I tried that but the zero appears in the c column instead of changing the information in the A column. In other words, if column B ("Status") says pending, then column A ("Bin") would tell you which bin the merchandise is in. But when column B says completed, the merchandise would be in bin 0. If I use the formula the way you indicated above, then even when the status column shows completed, the bin column wouldn't change to bin 0.
 


SkipVought said:
What you expect, cannot be done with a formula in the same column as the original data.
If you need the data in column A to change, it must be done with a VBA procedure (macro).

Skip,

[glasses]Just traded in my old subtlety...
for a NUANCE![tongue]
 
Thank you, I will look into that.
 
Caveat caveat caveat: I really really don't recommend you do this, not at all, not never, but here are some VB-free suggestions.

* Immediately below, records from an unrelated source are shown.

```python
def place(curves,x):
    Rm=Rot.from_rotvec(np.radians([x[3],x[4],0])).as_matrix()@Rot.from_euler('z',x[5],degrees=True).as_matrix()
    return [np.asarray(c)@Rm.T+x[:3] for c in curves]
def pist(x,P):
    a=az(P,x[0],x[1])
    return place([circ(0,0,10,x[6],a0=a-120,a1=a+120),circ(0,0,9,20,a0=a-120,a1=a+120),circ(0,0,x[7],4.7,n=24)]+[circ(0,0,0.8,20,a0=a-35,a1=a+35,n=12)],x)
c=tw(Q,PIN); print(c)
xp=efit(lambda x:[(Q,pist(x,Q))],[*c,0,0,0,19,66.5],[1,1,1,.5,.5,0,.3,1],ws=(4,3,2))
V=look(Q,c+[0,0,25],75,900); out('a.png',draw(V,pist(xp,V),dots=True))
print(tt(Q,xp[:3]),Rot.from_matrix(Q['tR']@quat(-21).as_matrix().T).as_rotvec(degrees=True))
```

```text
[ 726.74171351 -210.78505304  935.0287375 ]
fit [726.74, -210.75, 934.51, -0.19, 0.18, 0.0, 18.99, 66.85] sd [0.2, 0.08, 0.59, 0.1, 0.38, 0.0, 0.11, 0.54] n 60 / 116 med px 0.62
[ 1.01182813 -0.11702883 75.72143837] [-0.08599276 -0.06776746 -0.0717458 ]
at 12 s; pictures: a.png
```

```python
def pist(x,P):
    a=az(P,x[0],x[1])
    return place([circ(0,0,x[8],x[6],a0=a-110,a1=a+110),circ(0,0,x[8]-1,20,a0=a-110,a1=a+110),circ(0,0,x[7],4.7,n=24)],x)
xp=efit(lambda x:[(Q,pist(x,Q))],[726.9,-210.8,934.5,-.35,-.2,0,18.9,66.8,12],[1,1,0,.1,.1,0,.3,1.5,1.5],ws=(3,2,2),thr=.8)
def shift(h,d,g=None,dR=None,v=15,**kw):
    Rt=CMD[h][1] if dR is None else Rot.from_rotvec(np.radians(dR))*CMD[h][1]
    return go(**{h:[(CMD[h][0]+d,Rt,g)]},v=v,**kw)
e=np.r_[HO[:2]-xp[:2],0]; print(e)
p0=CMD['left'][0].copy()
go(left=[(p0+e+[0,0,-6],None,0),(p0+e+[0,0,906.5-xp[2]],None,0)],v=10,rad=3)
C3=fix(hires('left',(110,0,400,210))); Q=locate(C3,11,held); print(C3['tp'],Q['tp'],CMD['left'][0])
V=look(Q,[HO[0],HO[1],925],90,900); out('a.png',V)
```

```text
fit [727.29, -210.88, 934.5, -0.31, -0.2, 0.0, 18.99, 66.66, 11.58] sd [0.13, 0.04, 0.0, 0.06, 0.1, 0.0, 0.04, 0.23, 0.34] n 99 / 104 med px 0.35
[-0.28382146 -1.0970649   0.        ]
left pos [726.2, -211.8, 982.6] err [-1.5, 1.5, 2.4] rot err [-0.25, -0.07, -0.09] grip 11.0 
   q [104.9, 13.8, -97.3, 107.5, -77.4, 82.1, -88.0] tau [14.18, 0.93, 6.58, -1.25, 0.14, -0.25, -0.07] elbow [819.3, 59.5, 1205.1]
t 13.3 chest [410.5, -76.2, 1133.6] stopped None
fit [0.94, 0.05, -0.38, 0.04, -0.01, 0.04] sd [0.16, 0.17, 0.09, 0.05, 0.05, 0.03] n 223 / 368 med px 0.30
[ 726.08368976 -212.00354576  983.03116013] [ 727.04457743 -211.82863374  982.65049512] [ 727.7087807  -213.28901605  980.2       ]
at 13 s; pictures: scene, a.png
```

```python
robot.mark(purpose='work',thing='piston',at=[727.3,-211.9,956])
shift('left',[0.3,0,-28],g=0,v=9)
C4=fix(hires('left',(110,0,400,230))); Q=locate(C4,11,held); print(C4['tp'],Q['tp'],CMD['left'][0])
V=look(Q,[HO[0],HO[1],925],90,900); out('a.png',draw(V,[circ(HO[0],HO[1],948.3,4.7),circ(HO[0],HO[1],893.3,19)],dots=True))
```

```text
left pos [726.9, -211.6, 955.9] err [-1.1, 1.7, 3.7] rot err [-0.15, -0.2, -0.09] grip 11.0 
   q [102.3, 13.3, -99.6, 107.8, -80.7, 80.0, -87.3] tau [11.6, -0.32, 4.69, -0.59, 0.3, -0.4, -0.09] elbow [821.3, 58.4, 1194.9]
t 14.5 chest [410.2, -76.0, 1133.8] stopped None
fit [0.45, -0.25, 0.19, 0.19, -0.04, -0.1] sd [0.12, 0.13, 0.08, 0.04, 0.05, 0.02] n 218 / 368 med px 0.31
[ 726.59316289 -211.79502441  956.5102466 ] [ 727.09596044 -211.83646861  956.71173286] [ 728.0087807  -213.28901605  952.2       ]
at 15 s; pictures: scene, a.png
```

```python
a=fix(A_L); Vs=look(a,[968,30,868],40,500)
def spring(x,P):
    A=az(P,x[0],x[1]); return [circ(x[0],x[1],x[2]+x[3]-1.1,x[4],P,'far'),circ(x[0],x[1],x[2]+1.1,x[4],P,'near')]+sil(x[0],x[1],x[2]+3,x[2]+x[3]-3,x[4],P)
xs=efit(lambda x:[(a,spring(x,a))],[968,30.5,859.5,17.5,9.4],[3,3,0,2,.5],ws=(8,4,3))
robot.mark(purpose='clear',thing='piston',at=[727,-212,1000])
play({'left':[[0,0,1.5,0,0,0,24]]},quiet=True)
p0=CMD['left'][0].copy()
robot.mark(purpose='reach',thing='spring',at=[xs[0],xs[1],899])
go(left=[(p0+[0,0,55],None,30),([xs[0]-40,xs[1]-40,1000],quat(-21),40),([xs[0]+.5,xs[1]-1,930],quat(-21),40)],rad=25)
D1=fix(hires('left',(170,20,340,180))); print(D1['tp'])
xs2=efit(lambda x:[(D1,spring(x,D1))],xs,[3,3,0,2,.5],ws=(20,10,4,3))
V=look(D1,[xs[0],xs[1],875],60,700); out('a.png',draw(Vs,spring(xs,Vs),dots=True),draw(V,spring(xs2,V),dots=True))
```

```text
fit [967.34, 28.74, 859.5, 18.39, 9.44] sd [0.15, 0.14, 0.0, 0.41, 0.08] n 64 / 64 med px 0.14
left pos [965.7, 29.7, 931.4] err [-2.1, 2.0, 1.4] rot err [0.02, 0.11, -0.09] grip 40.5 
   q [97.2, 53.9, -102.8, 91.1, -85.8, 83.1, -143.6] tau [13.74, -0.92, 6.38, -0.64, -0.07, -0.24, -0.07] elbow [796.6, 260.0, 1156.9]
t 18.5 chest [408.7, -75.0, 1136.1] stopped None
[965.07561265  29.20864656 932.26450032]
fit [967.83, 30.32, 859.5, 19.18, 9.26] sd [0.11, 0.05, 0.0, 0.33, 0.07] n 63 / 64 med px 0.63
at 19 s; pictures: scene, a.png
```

(1) You say there are no other formulae on the worksheet. This suggests that you merely want the "0" as a blanking entry for things that are completed. If so, you can use conditional formatting not to replace your data with "0", but to change the font to white on a white background so it no longer shows up on printing. The underlying data, however, are unchanged. This is particularly awkward if you are exporting the data for use in another piece of software.

If you do go this way, a simple conditional format formula that will do the job is =(index(B:B, row())="COMPLETED"). There are probably simpler versions, but I can't get my head round how Excel handles relative and absolute addresses on copying and pasting conditional formats.

(2) If you ever upgrade, in Excel2007 onwards, IF your data in column A are numbers, you can go one step closer to your request and use a conditional number format of "0" (not 0), which will display the text "0" and not the value. But again, the underlying value is still there and remains unchanged.